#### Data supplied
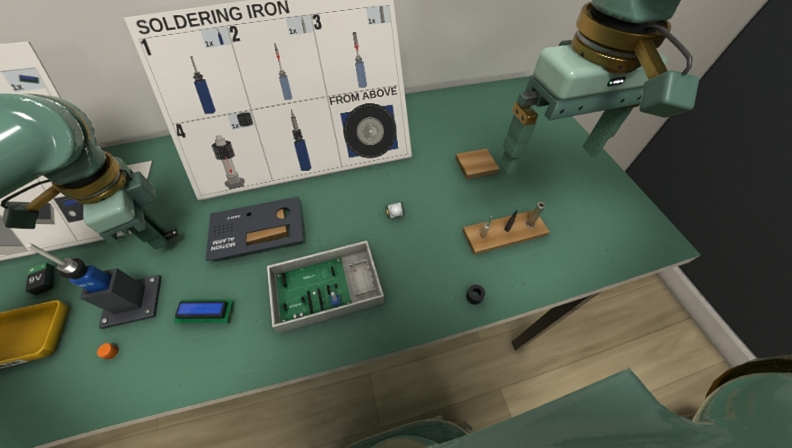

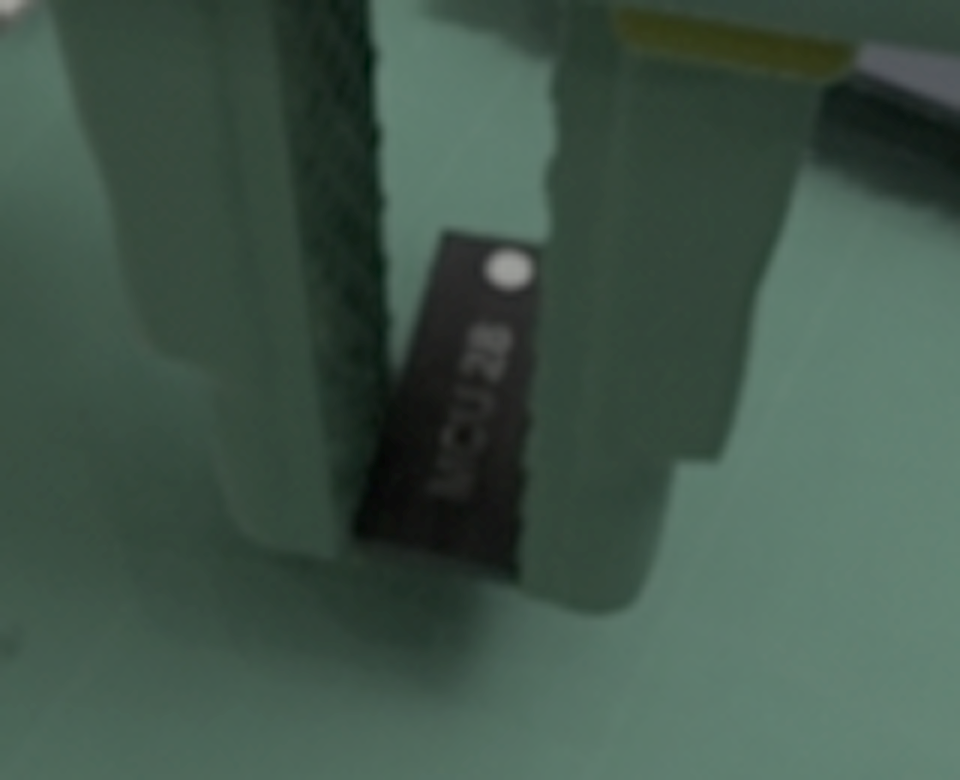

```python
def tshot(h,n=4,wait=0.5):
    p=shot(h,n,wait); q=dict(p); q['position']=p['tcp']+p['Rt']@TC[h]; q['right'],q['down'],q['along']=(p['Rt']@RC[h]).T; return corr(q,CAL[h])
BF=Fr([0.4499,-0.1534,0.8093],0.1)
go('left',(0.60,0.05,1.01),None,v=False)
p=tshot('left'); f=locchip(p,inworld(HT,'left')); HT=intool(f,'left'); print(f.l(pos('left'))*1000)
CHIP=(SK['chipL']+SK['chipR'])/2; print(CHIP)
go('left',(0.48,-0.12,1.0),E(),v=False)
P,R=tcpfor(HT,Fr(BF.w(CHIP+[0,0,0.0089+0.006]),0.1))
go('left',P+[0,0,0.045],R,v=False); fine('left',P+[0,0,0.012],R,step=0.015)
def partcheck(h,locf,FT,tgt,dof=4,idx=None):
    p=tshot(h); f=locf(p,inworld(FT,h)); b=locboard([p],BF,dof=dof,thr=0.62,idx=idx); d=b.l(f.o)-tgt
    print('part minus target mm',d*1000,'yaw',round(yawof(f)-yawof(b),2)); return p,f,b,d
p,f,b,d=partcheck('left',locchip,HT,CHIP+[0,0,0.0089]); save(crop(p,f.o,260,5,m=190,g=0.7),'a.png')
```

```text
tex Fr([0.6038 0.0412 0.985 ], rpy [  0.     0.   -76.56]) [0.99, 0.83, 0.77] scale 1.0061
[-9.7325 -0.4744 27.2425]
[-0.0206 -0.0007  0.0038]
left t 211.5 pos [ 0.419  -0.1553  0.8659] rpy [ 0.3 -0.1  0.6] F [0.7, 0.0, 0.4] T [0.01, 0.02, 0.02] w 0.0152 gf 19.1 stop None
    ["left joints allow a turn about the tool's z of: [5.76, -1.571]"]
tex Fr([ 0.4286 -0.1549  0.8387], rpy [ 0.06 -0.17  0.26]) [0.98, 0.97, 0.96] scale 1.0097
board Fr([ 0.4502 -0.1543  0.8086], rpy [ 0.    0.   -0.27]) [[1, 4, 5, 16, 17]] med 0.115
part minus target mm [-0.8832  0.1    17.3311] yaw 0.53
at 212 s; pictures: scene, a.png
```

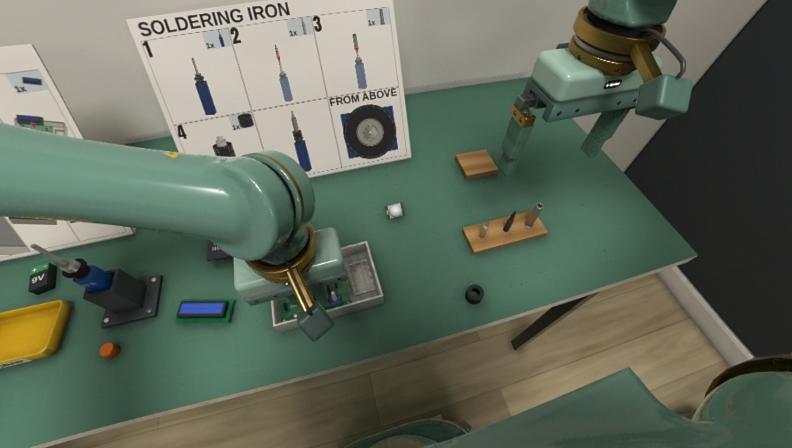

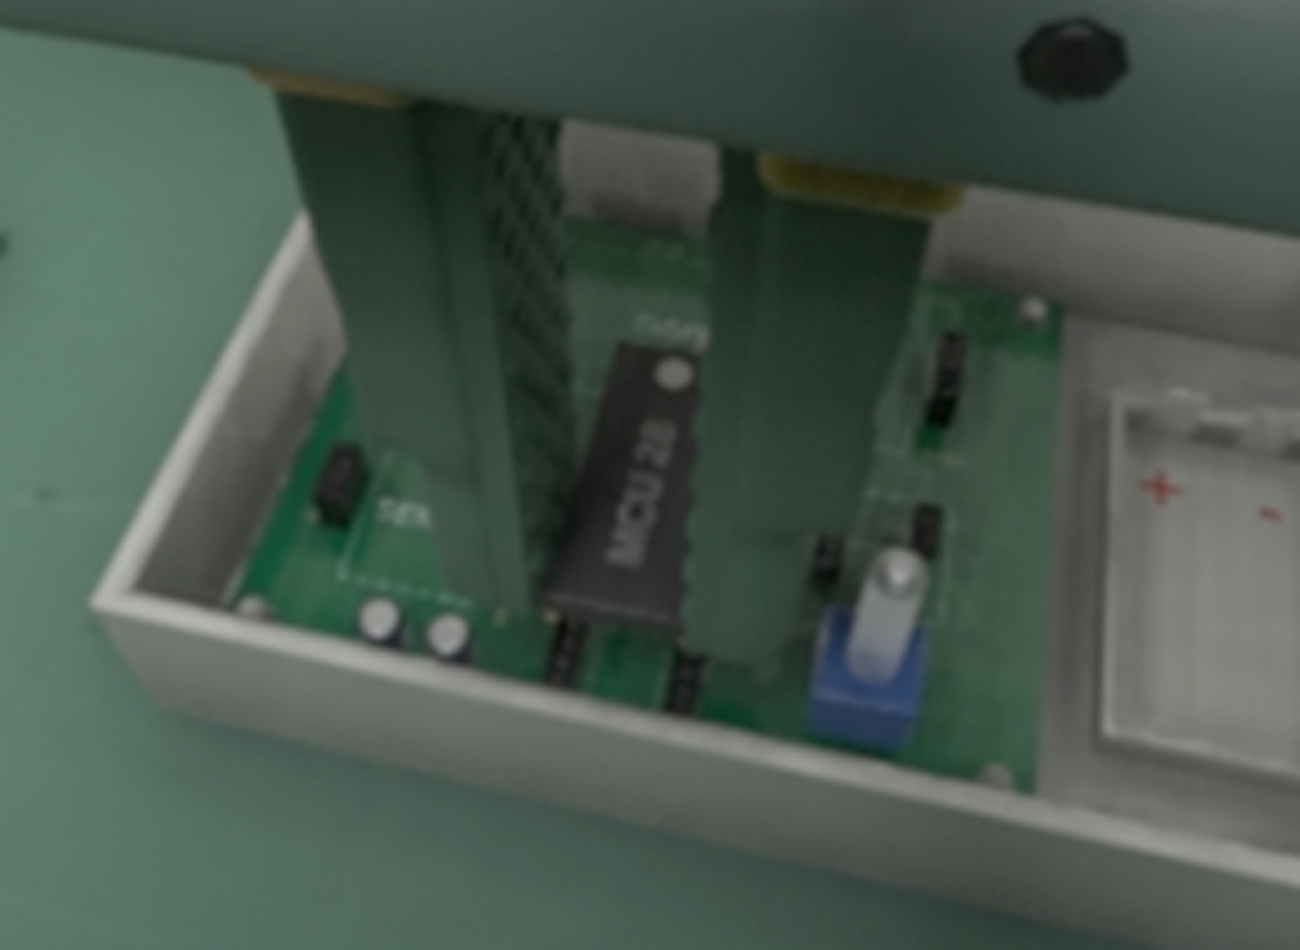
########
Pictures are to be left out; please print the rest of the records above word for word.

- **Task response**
```python
def tshot(h,n=4,wait=0.5):
    p=shot(h,n,wait); q=dict(p); q['position']=p['tcp']+p['Rt']@TC[h]; q['right'],q['down'],q['along']=(p['Rt']@RC[h]).T; return corr(q,CAL[h])
BF=Fr([0.4499,-0.1534,0.8093],0.1)
go('left',(0.60,0.05,1.01),None,v=False)
p=tshot('left'); f=locchip(p,inworld(HT,'left')); HT=intool(f,'left'); print(f.l(pos('left'))*1000)
CHIP=(SK['chipL']+SK['chipR'])/2; print(CHIP)
go('left',(0.48,-0.12,1.0),E(),v=False)
P,R=tcpfor(HT,Fr(BF.w(CHIP+[0,0,0.0089+0.006]),0.1))
go('left',P+[0,0,0.045],R,v=False); fine('left',P+[0,0,0.012],R,step=0.015)
def partcheck(h,locf,FT,tgt,dof=4,idx=None):
    p=tshot(h); f=locf(p,inworld(FT,h)); b=locboard([p],BF,dof=dof,thr=0.62,idx=idx); d=b.l(f.o)-tgt
    print('part minus target mm',d*1000,'yaw',round(yawof(f)-yawof(b),2)); return p,f,b,d
p,f,b,d=partcheck('left',locchip,HT,CHIP+[0,0,0.0089]); save(crop(p,f.o,260,5,m=190,g=0.7),'a.png')
```

```text
tex Fr([0.6038 0.0412 0.985 ], rpy [  0.     0.   -76.56]) [0.99, 0.83, 0.77] scale 1.0061
[-9.7325 -0.4744 27.2425]
[-0.0206 -0.0007  0.0038]
left t 211.5 pos [ 0.419  -0.1553  0.8659] rpy [ 0.3 -0.1  0.6] F [0.7, 0.0, 0.4] T [0.01, 0.02, 0.02] w 0.0152 gf 19.1 stop None
    ["left joints allow a turn about the tool's z of: [5.76, -1.571]"]
tex Fr([ 0.4286 -0.1549  0.8387], rpy [ 0.06 -0.17  0.26]) [0.98, 0.97, 0.96] scale 1.0097
board Fr([ 0.4502 -0.1543  0.8086], rpy [ 0.    0.   -0.27]) [[1, 4, 5, 16, 17]] med 0.115
part minus target mm [-0.8832  0.1    17.3311] yaw 0.53
at 212 s; pictures: scene, a.png
```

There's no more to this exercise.